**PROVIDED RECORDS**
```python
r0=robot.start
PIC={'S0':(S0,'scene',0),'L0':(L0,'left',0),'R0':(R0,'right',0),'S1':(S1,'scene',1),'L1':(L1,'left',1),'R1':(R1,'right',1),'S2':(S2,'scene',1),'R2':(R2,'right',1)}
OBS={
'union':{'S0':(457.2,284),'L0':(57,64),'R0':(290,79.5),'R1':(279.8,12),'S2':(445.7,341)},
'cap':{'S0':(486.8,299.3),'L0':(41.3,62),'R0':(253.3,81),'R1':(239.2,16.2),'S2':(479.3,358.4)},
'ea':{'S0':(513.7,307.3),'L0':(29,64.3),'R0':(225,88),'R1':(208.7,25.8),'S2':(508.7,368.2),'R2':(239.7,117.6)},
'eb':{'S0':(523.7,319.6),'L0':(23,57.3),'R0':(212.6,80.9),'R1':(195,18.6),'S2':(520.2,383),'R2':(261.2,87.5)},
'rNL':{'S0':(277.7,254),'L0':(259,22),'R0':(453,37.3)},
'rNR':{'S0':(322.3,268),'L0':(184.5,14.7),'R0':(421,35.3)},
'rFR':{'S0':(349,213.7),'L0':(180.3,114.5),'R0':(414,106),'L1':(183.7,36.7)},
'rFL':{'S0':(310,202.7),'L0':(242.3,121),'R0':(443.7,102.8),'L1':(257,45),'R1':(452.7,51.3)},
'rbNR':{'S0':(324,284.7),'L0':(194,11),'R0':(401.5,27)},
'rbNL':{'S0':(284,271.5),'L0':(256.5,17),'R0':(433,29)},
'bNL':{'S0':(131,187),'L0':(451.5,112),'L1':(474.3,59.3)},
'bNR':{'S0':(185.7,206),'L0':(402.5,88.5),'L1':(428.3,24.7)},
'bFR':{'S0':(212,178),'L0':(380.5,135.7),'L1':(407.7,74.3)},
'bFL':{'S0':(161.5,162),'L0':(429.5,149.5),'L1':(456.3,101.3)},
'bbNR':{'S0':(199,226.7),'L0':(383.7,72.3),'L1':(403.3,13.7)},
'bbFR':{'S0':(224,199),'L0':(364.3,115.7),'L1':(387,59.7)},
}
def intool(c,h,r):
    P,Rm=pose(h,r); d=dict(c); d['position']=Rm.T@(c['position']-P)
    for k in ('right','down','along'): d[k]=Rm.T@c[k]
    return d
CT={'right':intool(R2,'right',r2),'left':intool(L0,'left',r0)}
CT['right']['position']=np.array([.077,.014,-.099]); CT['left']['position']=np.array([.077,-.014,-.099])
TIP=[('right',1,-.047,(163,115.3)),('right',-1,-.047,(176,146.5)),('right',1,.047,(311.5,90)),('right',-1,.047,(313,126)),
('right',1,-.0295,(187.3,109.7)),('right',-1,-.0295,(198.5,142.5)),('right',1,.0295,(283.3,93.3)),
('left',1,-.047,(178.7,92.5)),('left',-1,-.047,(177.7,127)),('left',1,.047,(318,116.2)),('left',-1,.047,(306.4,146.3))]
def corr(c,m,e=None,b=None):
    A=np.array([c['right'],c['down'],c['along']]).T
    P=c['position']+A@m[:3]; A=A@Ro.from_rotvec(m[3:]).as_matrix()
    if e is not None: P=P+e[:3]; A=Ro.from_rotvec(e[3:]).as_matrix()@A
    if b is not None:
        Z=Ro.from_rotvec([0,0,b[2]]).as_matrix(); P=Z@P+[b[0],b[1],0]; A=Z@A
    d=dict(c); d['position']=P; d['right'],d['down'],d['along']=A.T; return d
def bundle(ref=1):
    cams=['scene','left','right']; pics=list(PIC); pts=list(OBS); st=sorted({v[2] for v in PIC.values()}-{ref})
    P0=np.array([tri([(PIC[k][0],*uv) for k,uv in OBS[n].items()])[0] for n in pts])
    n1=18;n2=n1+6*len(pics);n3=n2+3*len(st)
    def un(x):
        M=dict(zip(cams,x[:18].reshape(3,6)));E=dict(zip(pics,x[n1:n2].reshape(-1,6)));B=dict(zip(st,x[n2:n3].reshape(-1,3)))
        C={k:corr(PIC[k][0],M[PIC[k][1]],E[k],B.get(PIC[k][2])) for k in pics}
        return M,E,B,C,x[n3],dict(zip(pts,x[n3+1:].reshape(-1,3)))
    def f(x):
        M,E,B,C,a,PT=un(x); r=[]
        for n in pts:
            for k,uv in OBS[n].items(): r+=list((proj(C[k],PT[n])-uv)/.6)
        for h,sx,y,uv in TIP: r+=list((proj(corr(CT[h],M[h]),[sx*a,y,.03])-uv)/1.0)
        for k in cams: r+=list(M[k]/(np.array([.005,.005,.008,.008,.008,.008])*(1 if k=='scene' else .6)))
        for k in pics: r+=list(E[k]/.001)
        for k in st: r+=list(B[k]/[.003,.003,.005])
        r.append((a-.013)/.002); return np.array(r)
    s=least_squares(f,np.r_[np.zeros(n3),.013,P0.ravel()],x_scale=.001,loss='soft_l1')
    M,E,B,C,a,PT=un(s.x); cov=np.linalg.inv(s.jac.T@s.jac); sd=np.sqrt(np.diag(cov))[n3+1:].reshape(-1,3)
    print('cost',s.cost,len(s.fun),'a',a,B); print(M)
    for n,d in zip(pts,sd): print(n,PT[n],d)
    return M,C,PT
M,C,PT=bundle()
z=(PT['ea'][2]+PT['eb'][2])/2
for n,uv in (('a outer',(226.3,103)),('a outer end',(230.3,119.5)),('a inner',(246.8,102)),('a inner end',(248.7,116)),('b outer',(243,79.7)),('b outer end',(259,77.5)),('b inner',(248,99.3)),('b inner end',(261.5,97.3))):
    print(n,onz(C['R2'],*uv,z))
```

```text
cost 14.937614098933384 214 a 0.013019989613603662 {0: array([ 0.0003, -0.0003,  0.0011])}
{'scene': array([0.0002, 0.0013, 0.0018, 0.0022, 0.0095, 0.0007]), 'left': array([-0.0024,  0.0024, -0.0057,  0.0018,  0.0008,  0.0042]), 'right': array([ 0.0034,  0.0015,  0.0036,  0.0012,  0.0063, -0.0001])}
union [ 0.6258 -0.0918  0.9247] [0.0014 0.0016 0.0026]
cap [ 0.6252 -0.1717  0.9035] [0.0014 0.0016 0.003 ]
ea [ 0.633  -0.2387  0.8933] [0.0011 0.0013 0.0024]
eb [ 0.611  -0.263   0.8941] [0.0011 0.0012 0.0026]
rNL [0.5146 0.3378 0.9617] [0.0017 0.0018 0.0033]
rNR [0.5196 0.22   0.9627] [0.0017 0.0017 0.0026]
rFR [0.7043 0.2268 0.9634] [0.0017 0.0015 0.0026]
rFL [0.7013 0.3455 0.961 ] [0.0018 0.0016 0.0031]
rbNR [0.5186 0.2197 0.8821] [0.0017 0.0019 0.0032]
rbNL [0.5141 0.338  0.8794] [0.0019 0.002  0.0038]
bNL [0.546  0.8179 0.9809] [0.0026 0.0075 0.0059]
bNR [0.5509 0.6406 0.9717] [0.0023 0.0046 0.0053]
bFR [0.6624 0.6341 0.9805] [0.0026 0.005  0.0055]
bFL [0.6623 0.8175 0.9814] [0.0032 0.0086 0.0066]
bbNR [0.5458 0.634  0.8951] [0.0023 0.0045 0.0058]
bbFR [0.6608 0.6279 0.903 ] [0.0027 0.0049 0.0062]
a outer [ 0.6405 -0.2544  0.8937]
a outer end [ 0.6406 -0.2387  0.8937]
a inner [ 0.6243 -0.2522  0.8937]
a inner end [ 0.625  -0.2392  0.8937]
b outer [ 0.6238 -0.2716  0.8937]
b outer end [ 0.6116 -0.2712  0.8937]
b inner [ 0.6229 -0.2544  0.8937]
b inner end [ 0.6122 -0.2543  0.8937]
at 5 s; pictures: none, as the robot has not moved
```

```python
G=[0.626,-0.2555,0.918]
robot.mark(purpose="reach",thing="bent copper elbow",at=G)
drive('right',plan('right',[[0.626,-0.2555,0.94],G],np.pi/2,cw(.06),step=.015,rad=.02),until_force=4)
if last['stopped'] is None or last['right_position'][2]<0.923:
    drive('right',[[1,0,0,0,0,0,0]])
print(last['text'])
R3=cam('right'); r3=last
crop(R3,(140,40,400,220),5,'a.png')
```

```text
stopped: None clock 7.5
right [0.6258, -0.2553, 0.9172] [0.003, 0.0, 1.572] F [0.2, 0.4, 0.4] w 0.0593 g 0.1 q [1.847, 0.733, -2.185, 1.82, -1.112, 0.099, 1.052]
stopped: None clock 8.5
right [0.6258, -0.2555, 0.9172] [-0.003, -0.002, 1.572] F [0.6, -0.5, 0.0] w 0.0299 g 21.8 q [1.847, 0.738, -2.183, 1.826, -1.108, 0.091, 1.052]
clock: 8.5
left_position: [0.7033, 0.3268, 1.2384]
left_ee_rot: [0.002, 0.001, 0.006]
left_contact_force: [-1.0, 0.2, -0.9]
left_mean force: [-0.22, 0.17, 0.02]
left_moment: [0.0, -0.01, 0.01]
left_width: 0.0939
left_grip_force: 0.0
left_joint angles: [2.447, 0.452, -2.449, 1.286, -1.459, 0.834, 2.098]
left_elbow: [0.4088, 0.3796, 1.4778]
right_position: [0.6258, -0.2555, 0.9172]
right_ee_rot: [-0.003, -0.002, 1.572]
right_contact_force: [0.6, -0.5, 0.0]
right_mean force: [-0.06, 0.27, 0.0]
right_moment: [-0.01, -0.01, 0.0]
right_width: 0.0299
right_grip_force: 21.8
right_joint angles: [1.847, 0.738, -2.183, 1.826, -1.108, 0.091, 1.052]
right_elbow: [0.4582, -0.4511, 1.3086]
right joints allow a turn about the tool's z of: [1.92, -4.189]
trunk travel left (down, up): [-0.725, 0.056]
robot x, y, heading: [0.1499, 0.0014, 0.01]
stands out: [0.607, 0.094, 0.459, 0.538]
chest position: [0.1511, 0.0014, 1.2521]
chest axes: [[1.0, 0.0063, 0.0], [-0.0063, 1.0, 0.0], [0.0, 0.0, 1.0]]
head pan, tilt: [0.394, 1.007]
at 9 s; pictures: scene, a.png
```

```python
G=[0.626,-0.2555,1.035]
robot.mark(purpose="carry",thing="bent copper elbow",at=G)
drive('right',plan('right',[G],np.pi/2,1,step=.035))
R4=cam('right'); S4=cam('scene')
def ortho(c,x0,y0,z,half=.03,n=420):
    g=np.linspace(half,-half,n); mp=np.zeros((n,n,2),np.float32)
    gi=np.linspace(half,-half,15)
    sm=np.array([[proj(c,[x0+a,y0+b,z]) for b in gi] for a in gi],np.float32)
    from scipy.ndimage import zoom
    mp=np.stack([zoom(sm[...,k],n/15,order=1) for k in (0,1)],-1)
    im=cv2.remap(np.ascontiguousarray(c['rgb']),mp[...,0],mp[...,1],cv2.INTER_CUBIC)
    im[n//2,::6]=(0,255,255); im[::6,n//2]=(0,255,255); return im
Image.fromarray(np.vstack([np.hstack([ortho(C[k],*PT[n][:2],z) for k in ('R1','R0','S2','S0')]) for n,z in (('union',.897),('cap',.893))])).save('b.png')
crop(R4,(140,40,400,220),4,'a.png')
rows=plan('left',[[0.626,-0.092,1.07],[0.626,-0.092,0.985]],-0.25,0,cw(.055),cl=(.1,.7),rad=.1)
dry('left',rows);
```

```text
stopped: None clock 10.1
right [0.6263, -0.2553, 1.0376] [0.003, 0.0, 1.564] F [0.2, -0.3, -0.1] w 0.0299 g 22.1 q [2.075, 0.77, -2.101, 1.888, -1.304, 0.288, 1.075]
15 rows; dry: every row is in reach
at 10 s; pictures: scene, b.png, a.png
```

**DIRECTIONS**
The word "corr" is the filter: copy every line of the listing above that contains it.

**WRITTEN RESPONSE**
def corr(c,m,e=None,b=None):
        C={k:corr(PIC[k][0],M[PIC[k][1]],E[k],B.get(PIC[k][2])) for k in pics}
        for h,sx,y,uv in TIP: r+=list((proj(corr(CT[h],M[h]),[sx*a,y,.03])-uv)/1.0)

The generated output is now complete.